EPA Withdraws Decades-Old Clean Air Emissions Policy

The EPA says the memo aims to reduce “unnecessary regulatory burdens” that deter “innovative efforts to improve the environment.” Lane V. Erickson/Shutterstock

The US Environmental Protection Agency (EPA) announced on Thursday that it plans to reverse a decades-old policy aimed at curbing some of the largest sources of hazardous pollutants, including mercury and lead.  

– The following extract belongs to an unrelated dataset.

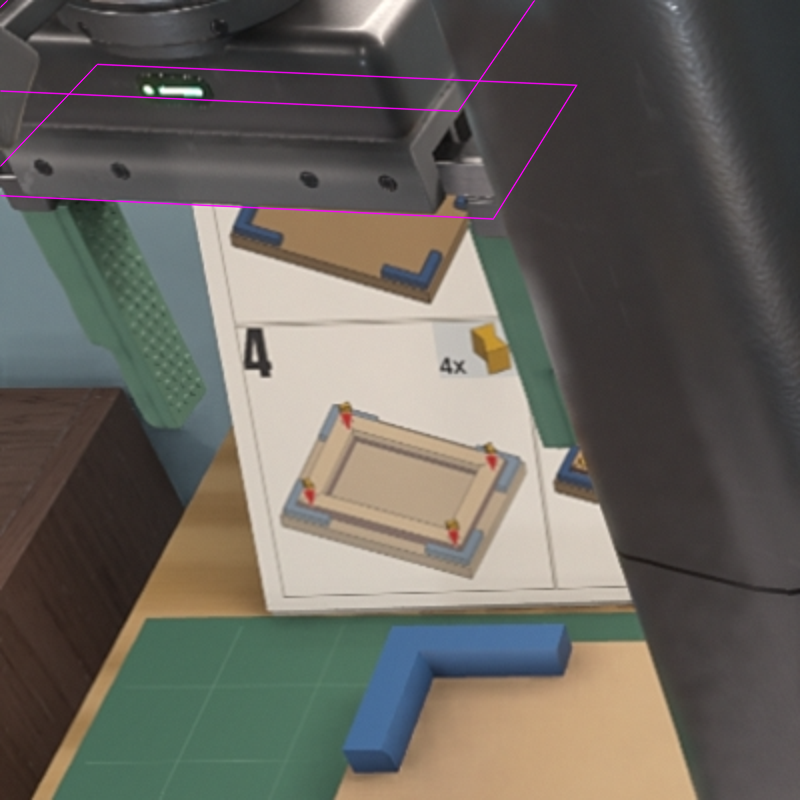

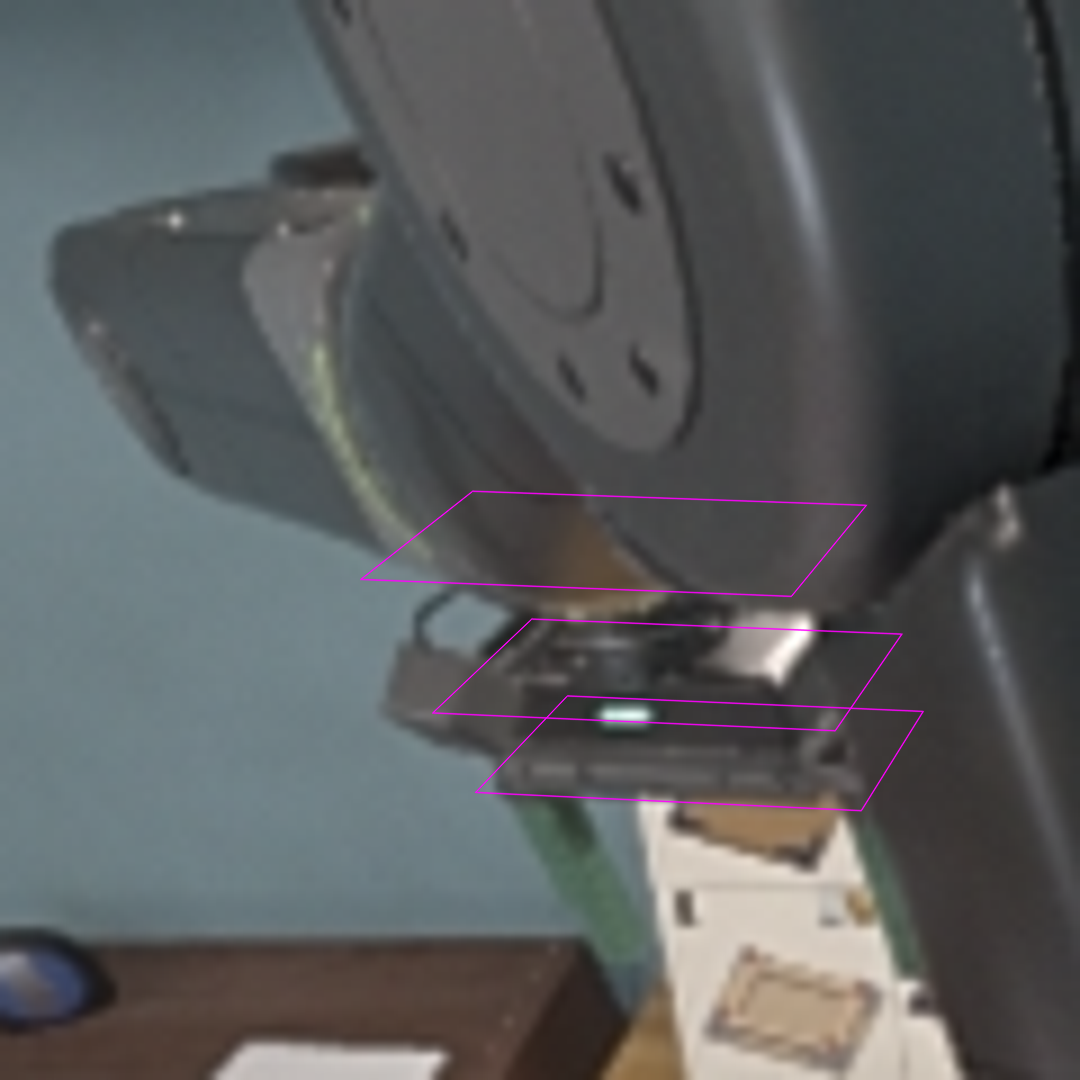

The “once-in-always-in” policy classifies major sources of hazardous air pollutants under Section 112 of the Clean Air Act.

Under the current provision, major sources of hazardous air pollutants (like power plants) must meet federal emission standards. To do so, they must employ modern technology – known as maximum achievable control technology (MACT) – to reduce pollution as much as possible.

The provision requires a “major source” of hazardous air pollution to always be treated as such, regardless of whether the party responsible made changes to production processes to eliminate or reduce hazardous emissions.

The new guideline states that sources of hazardous air pollutants previously listed as “major sources” may be reclassified as “area” sources.

Critics of the memorandum say it will greatly harm public health.

“This move drastically weakens protective limits on air pollutants like arsenic, lead, mercury and other toxins that cause cancer, brain damage, infertility, developmental problems and even death,” said John Walke, clean air director at the Natural Resources Defense Council, in a statement emailed to IFLScience.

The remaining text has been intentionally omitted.